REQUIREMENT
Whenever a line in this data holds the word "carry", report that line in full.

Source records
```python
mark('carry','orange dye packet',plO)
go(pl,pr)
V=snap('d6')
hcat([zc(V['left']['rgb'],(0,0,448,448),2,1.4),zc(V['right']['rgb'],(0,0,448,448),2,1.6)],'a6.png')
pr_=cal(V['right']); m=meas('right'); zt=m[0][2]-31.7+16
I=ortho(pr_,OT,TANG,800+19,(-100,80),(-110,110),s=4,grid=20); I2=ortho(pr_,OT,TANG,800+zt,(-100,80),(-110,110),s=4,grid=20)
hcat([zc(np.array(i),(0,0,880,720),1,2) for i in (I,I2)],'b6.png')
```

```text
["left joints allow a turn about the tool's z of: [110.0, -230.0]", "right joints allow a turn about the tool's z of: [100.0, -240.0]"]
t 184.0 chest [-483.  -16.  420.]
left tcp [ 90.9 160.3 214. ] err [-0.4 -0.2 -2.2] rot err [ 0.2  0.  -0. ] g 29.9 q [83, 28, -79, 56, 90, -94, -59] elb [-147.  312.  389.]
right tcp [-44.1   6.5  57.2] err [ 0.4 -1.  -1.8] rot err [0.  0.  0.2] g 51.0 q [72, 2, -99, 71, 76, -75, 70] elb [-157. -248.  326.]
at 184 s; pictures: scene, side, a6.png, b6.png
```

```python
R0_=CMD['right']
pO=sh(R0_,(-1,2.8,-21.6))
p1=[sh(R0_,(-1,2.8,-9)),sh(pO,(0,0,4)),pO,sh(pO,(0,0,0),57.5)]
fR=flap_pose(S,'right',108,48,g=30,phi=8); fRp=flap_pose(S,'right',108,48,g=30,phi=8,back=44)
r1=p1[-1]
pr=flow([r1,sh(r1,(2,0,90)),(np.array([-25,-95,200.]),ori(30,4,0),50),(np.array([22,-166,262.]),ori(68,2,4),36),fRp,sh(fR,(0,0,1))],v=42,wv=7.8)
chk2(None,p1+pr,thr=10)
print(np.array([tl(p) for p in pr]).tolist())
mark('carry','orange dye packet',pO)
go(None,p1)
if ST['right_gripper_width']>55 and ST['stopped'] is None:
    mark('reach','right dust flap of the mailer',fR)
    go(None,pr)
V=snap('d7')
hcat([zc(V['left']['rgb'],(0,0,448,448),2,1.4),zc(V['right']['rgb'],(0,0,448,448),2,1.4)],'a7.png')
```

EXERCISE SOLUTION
mark('carry','orange dye packet',plO)
mark('carry','orange dye packet',pO)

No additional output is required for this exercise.